Vanitas vanitatum...pero con corona

No sé si esto será una frívola vanidad, a una semana y dos días del Miércoles de Ceniza, pero me acaban de "titular"...y de qué manera:


My Peculiar Aristocratic Title is:
Imperial Majesty Terzio the Introspective of Divine Intervention
Get your Peculiar Aristocratic Title



...y, vanitas vanitatum, me ha hecho gracia la cosa, y la pongo aquí, que es su sitio: Un espacio virtual para un magno título virtual.

También le pongo música a tan fausta ocasión, faltaría más:



...aunque la música va en serio (y la letra también).

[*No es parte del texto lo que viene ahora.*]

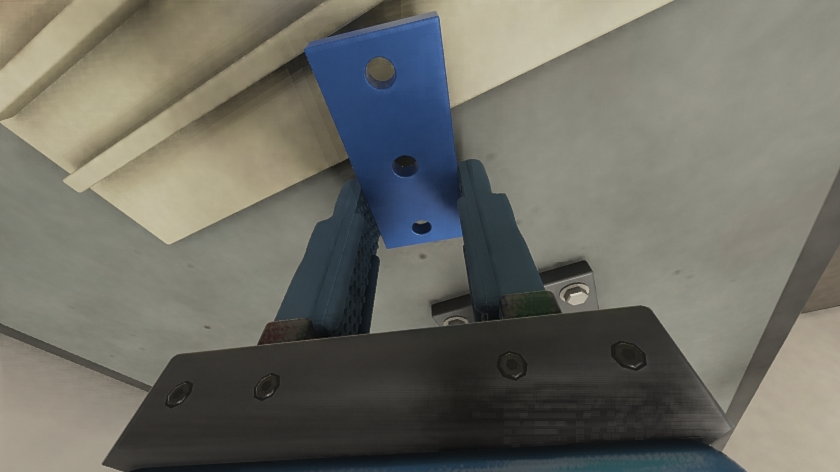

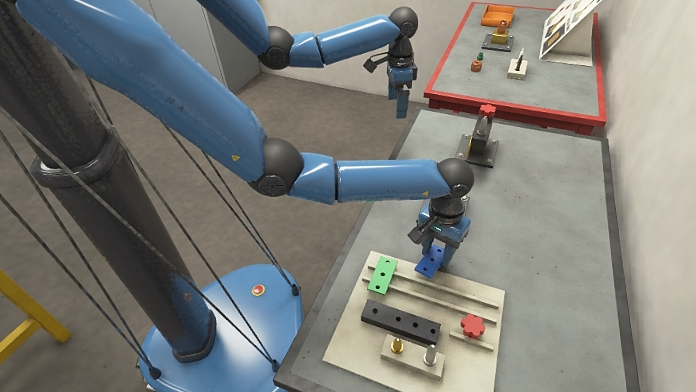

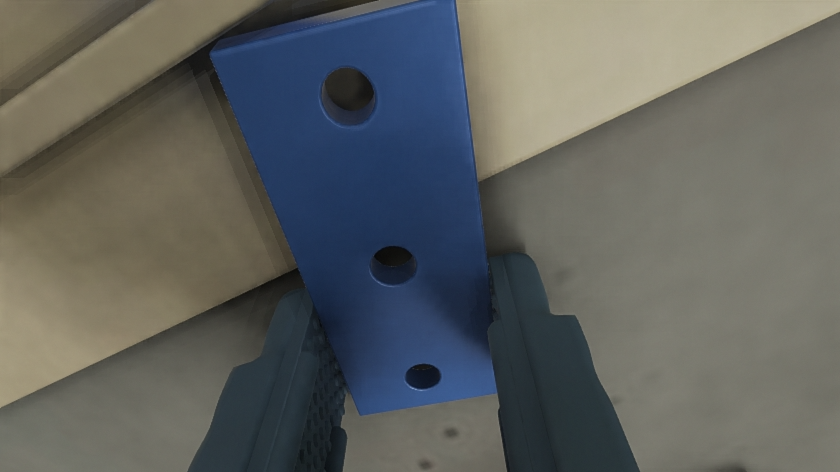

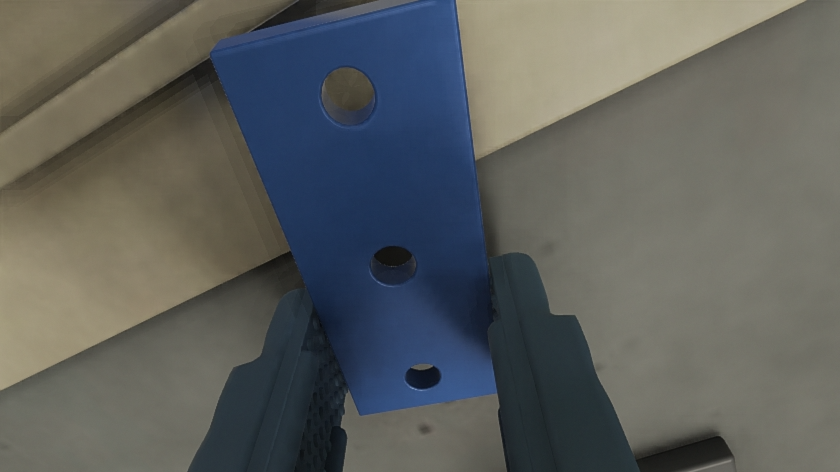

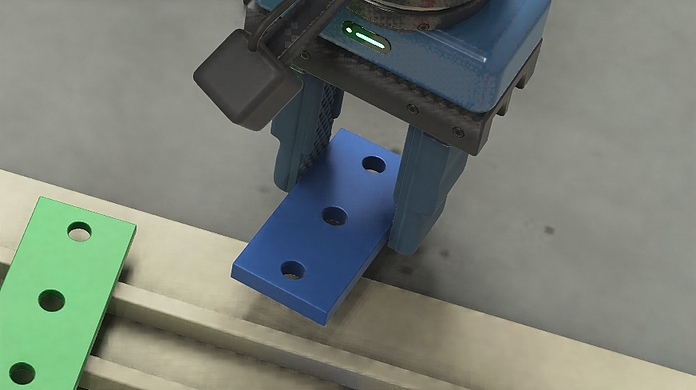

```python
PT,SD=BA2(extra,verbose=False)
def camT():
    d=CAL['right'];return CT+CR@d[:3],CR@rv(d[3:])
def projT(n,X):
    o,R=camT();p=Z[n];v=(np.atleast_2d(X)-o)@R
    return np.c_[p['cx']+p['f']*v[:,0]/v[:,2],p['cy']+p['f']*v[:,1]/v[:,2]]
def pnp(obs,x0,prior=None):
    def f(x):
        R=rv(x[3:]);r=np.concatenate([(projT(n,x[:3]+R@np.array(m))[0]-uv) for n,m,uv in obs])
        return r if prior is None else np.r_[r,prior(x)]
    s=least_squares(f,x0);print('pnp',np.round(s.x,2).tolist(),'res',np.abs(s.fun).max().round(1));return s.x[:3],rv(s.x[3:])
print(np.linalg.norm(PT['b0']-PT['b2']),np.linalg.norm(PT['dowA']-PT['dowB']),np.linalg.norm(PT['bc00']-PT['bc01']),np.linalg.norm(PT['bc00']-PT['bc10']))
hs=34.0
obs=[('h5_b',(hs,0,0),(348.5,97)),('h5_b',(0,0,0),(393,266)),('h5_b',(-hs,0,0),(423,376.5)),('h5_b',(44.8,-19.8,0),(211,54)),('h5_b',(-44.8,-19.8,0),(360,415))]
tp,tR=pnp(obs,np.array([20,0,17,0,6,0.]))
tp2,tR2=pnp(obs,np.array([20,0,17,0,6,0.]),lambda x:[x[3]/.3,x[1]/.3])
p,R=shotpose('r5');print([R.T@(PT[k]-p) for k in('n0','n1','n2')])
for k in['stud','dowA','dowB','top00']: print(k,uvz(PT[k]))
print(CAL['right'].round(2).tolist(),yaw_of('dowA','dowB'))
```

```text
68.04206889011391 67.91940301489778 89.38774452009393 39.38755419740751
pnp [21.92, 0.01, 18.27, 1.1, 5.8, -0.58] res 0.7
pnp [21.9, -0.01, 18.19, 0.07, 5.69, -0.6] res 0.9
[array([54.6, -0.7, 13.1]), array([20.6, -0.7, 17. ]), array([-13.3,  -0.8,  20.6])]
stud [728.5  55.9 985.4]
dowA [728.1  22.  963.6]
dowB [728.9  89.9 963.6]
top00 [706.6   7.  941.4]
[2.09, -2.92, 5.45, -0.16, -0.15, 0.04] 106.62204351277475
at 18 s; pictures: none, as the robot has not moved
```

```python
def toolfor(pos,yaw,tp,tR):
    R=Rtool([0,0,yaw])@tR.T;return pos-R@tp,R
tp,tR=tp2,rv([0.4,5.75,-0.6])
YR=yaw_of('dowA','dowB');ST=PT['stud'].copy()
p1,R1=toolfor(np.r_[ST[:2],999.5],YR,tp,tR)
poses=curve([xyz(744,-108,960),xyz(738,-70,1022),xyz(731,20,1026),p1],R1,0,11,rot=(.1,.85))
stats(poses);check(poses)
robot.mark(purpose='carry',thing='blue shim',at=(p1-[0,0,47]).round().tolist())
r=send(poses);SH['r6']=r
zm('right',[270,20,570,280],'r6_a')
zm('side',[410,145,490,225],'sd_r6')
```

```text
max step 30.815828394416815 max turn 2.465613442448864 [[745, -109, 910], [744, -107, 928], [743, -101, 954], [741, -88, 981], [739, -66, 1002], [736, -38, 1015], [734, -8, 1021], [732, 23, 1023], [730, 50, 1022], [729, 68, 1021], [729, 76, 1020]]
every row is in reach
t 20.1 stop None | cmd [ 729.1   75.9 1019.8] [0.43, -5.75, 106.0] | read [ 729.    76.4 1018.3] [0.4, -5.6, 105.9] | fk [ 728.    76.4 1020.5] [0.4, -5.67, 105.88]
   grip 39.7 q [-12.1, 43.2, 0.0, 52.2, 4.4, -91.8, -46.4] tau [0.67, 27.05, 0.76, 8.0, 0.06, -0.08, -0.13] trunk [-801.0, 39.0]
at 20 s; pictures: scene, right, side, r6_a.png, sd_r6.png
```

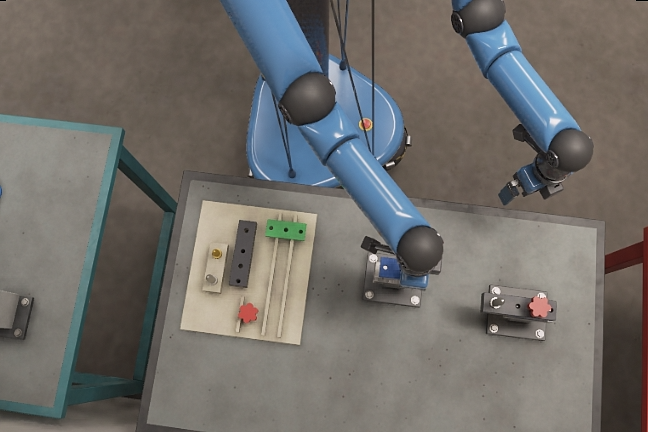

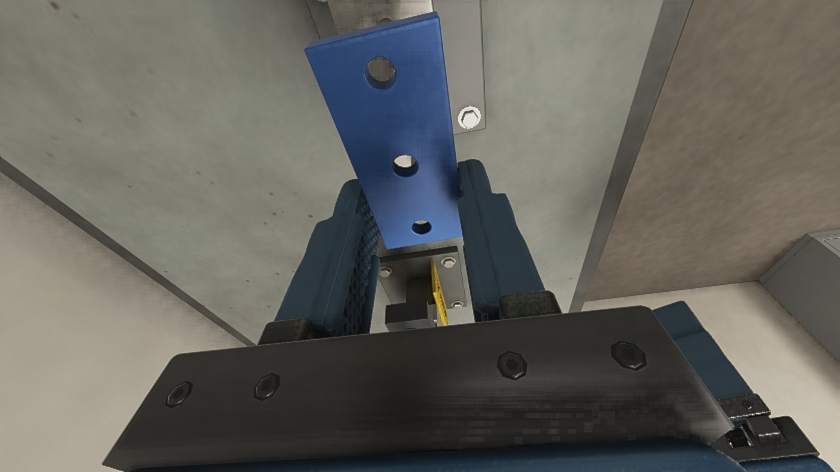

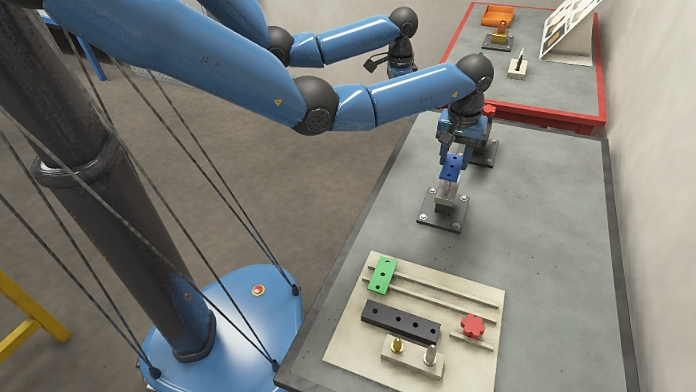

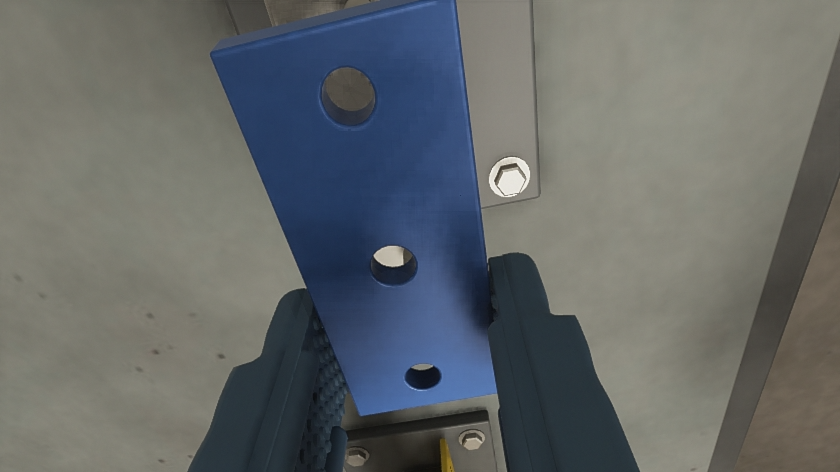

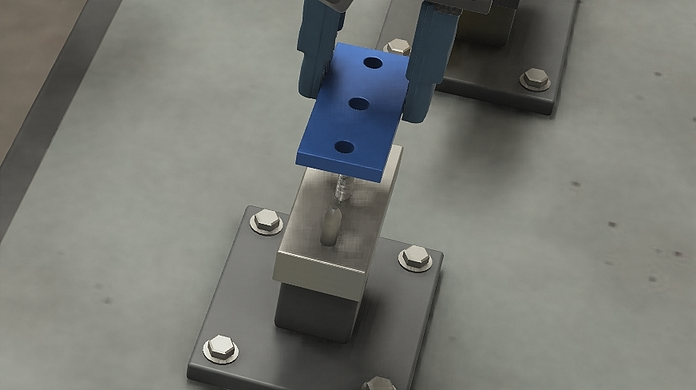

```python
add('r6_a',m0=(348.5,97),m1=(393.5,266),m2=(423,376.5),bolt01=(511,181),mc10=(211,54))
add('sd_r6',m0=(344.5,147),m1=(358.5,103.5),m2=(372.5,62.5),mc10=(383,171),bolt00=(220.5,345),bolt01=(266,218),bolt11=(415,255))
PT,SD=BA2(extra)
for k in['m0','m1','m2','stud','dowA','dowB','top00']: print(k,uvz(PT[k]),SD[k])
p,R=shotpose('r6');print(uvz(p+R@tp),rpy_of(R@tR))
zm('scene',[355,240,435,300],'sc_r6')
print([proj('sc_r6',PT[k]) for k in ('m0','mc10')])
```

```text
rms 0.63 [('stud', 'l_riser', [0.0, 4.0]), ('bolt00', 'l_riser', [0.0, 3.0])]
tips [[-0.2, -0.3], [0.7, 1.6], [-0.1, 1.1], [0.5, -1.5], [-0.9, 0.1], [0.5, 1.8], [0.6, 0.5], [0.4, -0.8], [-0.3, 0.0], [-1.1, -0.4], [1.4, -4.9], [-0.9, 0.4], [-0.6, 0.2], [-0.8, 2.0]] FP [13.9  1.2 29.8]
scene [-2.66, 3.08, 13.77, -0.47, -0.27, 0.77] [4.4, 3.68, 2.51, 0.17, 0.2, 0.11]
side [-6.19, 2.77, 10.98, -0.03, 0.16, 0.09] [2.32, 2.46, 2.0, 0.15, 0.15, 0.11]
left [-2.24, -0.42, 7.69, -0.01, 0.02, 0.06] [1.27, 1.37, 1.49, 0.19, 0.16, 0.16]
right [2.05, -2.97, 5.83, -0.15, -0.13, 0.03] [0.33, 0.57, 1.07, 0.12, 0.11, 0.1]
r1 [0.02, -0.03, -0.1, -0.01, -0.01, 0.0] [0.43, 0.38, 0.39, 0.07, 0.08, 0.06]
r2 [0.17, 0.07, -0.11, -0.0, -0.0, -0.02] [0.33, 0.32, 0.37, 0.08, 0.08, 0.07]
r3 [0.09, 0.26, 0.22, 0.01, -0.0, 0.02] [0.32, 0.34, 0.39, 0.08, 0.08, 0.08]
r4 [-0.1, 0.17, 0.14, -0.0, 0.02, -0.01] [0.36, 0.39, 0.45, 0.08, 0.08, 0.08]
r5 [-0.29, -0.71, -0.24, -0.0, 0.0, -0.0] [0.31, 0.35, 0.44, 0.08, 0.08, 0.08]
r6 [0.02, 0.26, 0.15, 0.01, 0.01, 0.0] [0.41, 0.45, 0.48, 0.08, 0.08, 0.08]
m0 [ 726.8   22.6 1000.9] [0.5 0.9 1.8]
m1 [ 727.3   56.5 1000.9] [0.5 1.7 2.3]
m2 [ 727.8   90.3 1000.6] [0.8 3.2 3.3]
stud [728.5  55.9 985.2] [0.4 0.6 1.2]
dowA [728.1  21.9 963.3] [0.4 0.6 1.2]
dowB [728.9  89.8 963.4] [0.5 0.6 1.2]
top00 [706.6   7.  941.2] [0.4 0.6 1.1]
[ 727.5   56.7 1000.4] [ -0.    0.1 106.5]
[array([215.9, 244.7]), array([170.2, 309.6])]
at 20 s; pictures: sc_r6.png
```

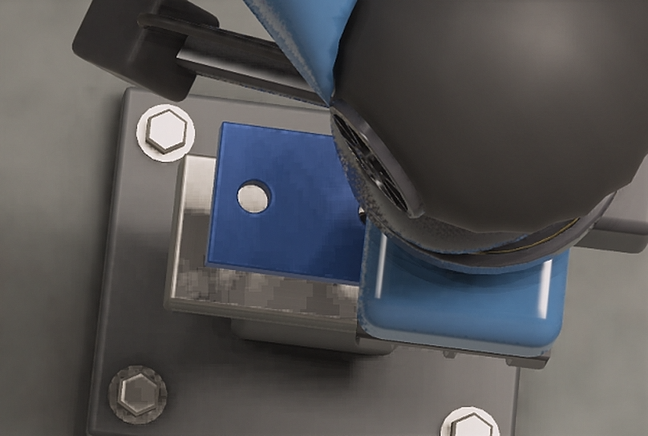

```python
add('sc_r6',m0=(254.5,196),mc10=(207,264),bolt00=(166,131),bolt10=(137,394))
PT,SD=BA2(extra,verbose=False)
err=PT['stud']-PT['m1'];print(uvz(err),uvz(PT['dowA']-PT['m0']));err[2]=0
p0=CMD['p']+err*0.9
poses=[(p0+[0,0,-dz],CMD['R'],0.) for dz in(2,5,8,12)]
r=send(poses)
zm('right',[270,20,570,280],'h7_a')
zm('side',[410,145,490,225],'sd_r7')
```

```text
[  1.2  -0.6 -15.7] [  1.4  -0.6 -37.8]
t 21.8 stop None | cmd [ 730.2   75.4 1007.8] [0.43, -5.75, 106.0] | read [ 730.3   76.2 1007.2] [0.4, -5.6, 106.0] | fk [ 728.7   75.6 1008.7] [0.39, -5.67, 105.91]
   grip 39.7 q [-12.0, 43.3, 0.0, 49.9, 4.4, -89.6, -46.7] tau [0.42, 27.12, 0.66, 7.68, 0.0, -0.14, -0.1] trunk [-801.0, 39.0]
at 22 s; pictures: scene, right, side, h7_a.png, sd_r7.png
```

En el Breviario pusieron como himno para Cuaresma un poema de Sor Cristina de Arteaga, née hija del Duque del Infantado, Grande de España, y después monja jerónima de clausura en el Convento de Stª Paula de Sevilla, donde murió. La conocí de priora, y las tocas todavía dejaban ver la noble cuna. Este es su poema-himno:

¿Para qué los timbres de sangre y nobleza?
Nunca los blasones
fueron lenitivo para la tristeza
de nuestras pasiones:
¡No me des corona, Señor, de grandeza!

¿Altivez? ¿Honores? Torres ilusorias
que el tiempo derrumba.
Es coronamiento de todas la glorias
un rincón de tumba.
¡No me des siquiera coronas mortuorias!

No pido el laurel que nimba al talento,
ni las voluptuosas
guirnaldas de lujo y alborozamiento.
¡Ni mirtos, ni rosas!
¡No me des coronas que se lleva el viento!

Yo quiero la joya de penas divinas
que rasga las sienes.
Es para las almas que tú predestinas.
Sólo Tú la tienes.
¡Si me das coronas, dámelas de espinas!


Conozco a un probo sacro varón que tachó ese último verso, parece que lo estoy viendo. Fue sincero, porque lo que se dice en un verso o se reza en una plegaria no va siempre aparejado con el querer o el valor del corazón, que no suele estar para espinas extras.

Pero ahí quedó el himno desencantado de vanas coronas, con su verso final, por si alguien recoje el guante a Sor Cristina y se atreve a pedir lo mismo.

p.s. El secreto está en a Quién se pide.